The study, published in Nature and co-led by Professor Andrew Morris from The University of Manchester, involved a collaboration of over 350 researchers from 130 different studies, making it the largest genome-wide association study on type 2 diabetes to date.
By analysing the complete DNA sets of 2.5 million people, the researchers were able to identify genetic variations associated with the onset and progression of type 2 diabetes. This condition occurs when the body cannot produce enough insulin, leading to high blood sugar levels that can result in serious health complications affecting the eyes, kidneys, and nerves, as well as increasing the risk of heart disease and stroke.
In addition to lifestyle factors like weight and exercise, genetics also play a role in the development of type 2 diabetes, with certain genetic variations increasing the risk of the disease and its complications. The study identified over 600 genetic locations linked to type 2 diabetes, including 145 previously unknown ones.
The research included individuals from six different ancestry groups, including African American, East Asian, European, Hispanic, South African, and South Asian populations, ensuring the relevance of the findings to diverse communities where type 2 diabetes is a significant health concern.
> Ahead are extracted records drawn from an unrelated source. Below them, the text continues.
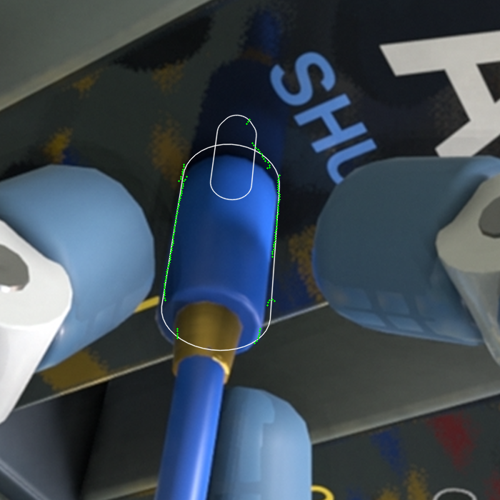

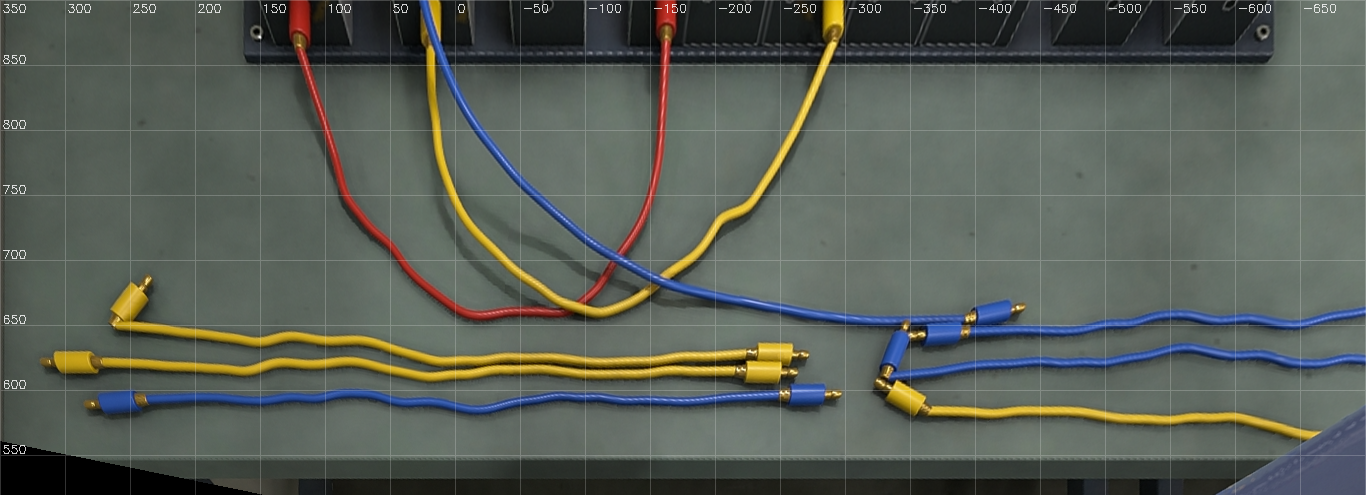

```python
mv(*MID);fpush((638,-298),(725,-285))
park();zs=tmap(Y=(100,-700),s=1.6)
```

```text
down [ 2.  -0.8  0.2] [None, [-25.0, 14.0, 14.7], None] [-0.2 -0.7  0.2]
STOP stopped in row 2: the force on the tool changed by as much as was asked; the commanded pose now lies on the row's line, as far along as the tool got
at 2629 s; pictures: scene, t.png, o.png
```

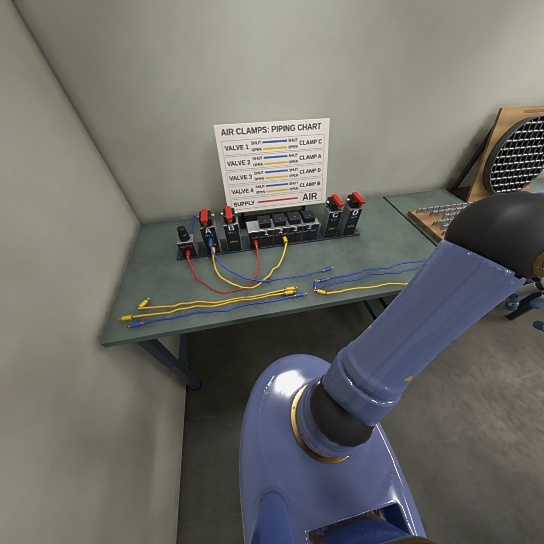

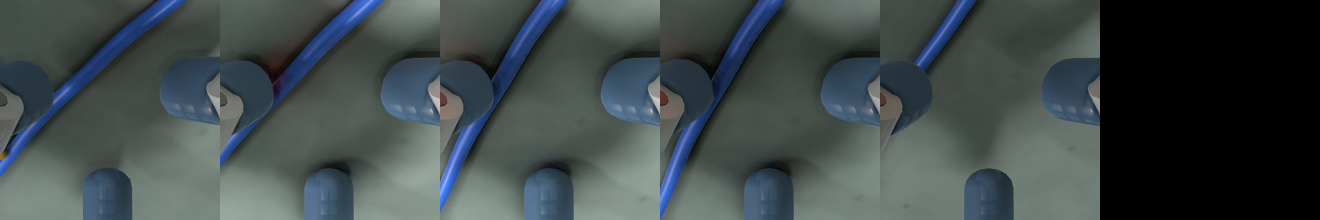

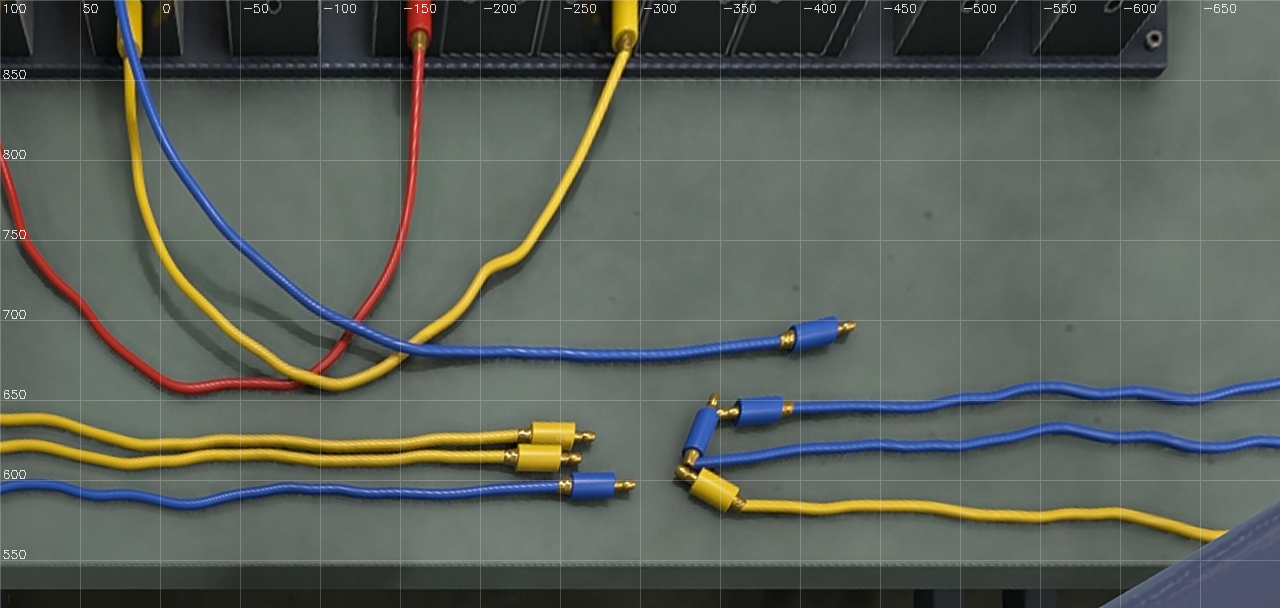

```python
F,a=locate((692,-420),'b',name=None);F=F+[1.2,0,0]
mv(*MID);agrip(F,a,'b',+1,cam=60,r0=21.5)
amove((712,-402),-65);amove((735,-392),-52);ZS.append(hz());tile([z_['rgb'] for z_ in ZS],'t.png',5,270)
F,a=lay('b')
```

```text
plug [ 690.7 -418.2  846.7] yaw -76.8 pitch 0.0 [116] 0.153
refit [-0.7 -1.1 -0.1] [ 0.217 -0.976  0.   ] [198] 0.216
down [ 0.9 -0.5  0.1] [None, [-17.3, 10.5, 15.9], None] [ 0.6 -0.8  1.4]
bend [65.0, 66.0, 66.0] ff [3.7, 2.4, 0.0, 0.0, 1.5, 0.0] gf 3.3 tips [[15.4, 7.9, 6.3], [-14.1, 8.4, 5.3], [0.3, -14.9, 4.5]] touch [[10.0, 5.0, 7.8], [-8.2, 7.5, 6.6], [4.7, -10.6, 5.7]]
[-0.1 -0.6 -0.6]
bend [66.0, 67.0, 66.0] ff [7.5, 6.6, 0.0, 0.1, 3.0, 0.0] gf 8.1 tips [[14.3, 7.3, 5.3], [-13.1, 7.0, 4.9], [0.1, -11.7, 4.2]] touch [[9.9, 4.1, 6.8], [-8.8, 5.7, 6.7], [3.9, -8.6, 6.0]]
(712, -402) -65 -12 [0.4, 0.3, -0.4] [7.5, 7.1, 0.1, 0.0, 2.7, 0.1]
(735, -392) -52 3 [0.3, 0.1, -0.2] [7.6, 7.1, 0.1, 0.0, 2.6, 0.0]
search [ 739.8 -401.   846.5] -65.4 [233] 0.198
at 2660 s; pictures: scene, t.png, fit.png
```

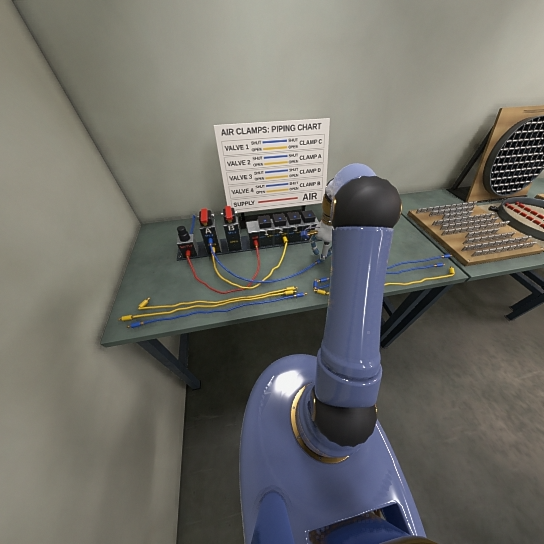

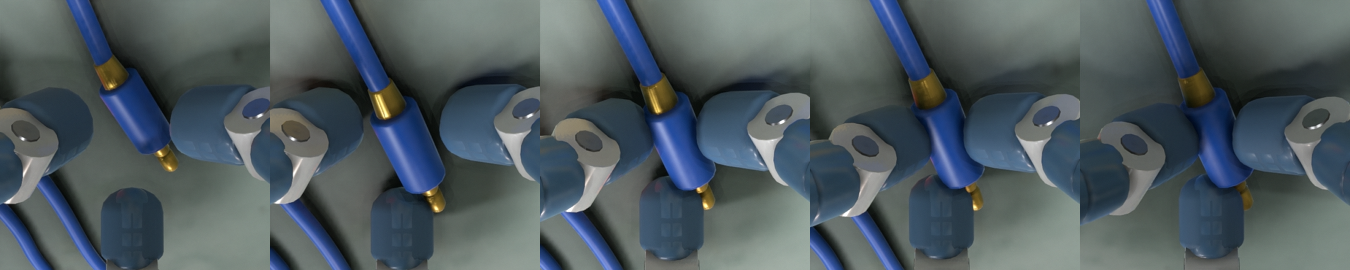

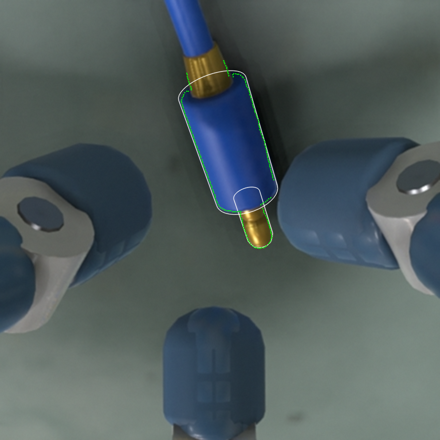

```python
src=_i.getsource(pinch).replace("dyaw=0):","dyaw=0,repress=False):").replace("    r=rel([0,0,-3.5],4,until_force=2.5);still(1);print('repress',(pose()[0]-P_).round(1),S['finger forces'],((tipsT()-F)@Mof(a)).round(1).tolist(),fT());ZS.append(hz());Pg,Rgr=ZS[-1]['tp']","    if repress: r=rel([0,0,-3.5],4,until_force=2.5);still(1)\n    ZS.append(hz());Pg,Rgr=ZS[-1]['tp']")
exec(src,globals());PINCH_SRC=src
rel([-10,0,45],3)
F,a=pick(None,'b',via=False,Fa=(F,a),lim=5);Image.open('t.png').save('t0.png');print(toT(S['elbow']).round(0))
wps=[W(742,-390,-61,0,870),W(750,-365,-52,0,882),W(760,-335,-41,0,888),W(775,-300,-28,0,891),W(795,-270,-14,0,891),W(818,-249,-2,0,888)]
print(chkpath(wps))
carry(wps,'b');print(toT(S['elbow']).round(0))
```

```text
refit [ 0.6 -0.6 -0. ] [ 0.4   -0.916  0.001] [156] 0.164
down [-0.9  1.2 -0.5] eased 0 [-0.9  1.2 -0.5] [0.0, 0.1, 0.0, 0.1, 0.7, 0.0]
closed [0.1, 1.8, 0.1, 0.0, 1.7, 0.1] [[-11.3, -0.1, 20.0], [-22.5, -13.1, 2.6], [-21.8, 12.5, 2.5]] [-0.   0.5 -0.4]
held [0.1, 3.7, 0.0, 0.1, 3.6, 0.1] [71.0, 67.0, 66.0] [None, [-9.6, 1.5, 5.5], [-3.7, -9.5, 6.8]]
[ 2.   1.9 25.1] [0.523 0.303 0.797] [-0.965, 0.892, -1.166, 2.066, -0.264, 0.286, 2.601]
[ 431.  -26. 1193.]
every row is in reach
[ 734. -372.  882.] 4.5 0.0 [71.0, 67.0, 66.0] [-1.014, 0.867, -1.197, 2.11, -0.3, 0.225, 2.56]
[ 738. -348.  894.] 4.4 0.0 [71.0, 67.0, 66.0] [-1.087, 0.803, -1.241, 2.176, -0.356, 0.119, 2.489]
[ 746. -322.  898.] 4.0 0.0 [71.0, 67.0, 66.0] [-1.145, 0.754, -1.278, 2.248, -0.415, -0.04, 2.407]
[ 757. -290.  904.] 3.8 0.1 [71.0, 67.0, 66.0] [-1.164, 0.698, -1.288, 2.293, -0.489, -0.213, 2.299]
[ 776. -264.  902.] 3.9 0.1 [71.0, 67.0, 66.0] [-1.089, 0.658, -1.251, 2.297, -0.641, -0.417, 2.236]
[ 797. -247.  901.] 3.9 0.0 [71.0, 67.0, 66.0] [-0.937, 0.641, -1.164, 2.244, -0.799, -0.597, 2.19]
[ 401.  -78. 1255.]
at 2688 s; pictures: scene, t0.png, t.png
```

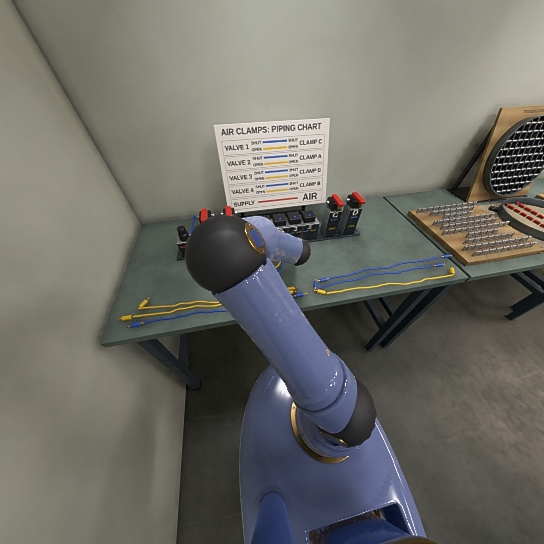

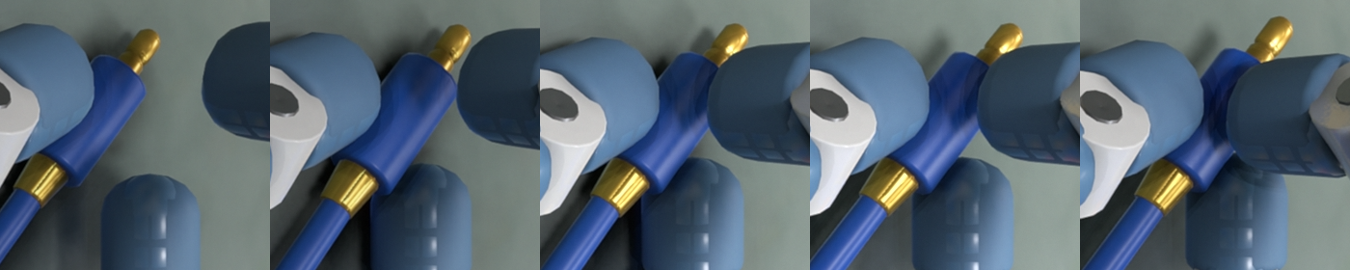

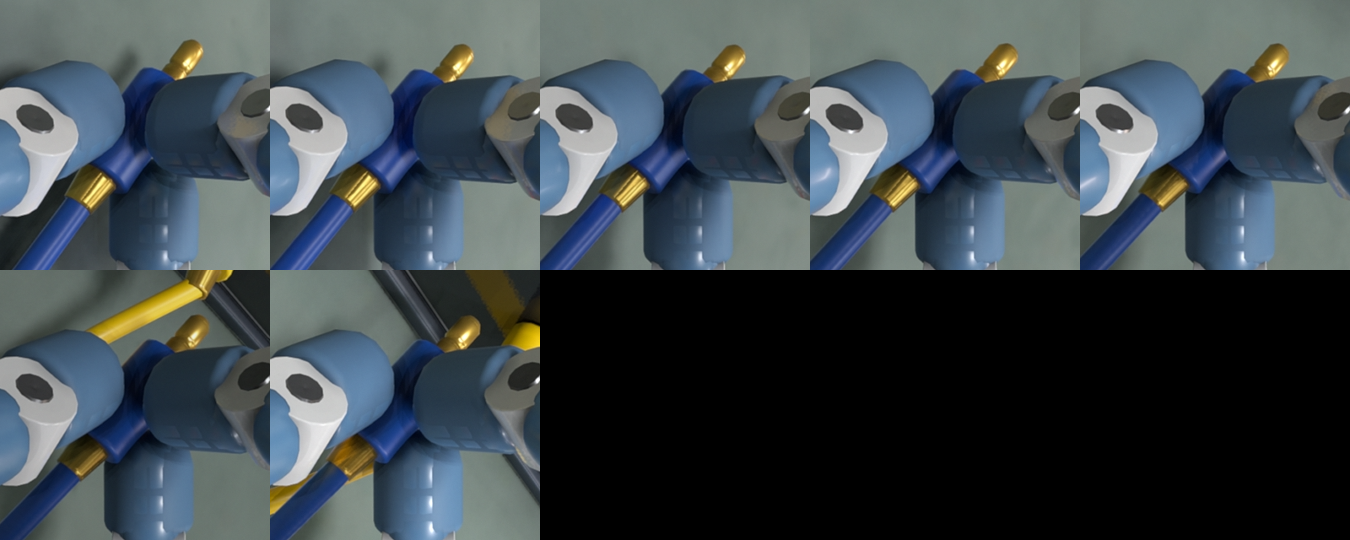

For the first time, the research team was able to create genetic risk scores across multiple ancestry groups for developing severe type 2 diabetes complications such as coronary artery disease and diabetic kidney disease.
Professor Andrew Morris highlighted the importance of this research in enhancing our understanding of the genetic factors contributing to type 2 diabetes and its complications across diverse populations. This knowledge could potentially enable early prediction and intervention to delay or prevent these debilitating health conditions.